CALGARY — A decade ago, emergency room doctor Grant Innes stopped and looked at the chaos. More than a dozen stretchers filled the waiting room. People were throwing up into garbage cans.

“I had the closest thing I’ve ever had to a panic attack, and I thought, ‘I can’t do this, I can’t work like this, this is ridiculous,”’ he said Monday.

Innes now works as the head of the city’s three emergency departments. He’s one of more than 700 doctors who are meeting in Calgary this week, in part to discuss ways to cut down the hours patients wait in crowded emergency rooms to see a doctor.

“We have huge numbers of very sick patients essentially left behind in hallways and on ambulance stretchers for long periods of time,” said Innes.

How many hours patients lie on ambulance stretchers or curled up on waiting room chairs is becoming a political issue across the country.

“There’s no question patients are dying because of the wait times.

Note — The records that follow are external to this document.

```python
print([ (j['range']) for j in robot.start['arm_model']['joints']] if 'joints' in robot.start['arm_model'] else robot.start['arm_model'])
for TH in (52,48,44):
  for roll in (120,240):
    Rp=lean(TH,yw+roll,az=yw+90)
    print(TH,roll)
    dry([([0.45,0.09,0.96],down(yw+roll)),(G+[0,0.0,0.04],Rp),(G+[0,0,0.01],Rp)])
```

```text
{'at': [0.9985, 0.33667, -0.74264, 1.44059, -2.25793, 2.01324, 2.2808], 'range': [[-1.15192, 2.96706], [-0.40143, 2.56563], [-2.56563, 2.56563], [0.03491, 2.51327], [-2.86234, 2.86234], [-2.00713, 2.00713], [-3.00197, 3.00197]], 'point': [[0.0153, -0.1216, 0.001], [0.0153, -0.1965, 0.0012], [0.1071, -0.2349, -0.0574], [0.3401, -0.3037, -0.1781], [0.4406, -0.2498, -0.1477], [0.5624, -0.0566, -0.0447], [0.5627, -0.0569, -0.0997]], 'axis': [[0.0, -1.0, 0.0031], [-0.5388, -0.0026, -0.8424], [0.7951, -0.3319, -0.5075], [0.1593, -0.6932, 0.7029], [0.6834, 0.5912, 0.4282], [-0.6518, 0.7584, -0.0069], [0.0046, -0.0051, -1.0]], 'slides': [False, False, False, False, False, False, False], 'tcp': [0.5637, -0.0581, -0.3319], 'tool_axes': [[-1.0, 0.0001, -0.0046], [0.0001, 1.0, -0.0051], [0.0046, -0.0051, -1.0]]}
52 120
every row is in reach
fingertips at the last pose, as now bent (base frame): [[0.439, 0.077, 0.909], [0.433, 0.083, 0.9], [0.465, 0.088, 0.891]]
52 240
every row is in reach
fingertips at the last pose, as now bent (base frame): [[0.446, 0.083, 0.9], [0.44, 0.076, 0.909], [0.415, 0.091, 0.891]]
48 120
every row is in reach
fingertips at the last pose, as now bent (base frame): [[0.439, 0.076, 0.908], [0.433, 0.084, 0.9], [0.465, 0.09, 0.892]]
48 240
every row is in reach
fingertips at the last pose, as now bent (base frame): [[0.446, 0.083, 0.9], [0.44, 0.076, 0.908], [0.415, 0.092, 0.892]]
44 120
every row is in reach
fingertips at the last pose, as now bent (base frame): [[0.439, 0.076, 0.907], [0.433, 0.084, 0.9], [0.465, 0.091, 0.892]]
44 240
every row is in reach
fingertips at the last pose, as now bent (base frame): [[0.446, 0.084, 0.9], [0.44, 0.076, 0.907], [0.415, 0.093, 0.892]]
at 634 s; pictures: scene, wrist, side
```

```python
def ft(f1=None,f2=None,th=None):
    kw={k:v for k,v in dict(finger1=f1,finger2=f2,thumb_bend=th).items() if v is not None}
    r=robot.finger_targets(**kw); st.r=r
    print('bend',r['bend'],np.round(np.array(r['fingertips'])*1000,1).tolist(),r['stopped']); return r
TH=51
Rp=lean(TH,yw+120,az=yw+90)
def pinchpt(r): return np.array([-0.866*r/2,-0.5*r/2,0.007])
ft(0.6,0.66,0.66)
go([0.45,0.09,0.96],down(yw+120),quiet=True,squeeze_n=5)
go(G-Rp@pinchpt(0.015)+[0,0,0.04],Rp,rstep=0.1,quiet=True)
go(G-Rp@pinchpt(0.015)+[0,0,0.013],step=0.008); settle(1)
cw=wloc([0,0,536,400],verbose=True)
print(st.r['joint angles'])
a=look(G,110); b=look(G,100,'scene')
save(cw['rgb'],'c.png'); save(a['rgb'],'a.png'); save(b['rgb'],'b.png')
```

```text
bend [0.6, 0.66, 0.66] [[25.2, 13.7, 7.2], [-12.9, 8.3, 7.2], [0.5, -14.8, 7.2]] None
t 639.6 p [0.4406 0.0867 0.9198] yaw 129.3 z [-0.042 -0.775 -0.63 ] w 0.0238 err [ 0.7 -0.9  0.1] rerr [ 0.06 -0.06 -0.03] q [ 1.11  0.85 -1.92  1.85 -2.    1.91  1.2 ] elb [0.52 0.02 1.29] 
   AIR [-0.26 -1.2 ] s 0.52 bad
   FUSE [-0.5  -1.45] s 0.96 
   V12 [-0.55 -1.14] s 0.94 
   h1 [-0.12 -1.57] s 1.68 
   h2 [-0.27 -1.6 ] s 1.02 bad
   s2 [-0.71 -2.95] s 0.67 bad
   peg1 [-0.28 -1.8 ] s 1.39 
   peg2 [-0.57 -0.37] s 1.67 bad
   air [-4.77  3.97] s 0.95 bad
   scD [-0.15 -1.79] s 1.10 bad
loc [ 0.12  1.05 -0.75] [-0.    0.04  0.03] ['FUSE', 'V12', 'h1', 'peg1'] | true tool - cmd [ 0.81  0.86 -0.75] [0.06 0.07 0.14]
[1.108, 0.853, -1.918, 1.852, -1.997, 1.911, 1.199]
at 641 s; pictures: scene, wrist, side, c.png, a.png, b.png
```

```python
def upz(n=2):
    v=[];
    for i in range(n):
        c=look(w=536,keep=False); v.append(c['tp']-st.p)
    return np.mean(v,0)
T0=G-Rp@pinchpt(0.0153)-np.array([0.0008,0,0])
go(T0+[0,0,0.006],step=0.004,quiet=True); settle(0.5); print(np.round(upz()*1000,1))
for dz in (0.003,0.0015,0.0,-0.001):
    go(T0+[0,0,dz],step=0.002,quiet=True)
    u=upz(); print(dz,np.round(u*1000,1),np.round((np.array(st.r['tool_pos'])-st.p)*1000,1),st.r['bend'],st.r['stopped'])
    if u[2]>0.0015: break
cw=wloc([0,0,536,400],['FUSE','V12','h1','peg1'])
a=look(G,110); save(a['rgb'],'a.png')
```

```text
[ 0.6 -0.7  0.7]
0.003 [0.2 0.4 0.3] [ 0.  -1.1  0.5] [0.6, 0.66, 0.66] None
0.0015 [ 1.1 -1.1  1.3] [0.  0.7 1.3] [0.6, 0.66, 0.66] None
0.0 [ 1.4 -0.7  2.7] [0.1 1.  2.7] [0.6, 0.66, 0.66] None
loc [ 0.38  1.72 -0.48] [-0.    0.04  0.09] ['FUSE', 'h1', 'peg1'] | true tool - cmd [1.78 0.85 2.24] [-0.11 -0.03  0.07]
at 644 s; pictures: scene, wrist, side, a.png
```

We just don’t really know how many,” said Innes, pointing to research from Australia that showed mortality rates rose when emergency department wait times increased.

The issue was thrust into the spotlight last year when Brian Sinclair, 45, died in a Winnipeg emergency department after waiting for about 34 hours.

It’s impossible to talk about fixing emergency room wait times without addressing serious flaws in the health-care system as a whole, said several doctors attending the conference.

“It’s definitely the canary in the coal mine, so lots of problems elsewhere in the health system are reflected in the ER,” said Michael Schull, who works at Toronto’s Sunnybrook Health Sciences Centre.

About 15 to 20 per cent of patients in Ontario acute care beds could be moved to nursing homes or long-term care homes if there was room for them, or back into the community with the right supports, he said.

People also come to the emergency room when they can’t find a family doctor.

Solutions are also complex, said Schull, who worked on a study to be presented at the conference that looked at a pilot project aimed at improving the way patients move through an Ontario hospital, thereby freeing up ER space.

The project showed no change in wait times, but showed an improvement in how doctors and nurses perceived their work environment and ability to do their job, he said.

Innes said even if more funding for beds and staff isn’t provided, doctors and nurses need to be creative in finding solutions.

For example, a doctor could work in the waiting room, looking at patients before space is actually found to bring them into the emergency department.

He points to an emergency room in Toronto where no patients are left in a waiting room, but everyone is immediately brought into the department. Sometimes, if there’s no space, they’ll be left in chairs, but at least they’re being seen by medical staff.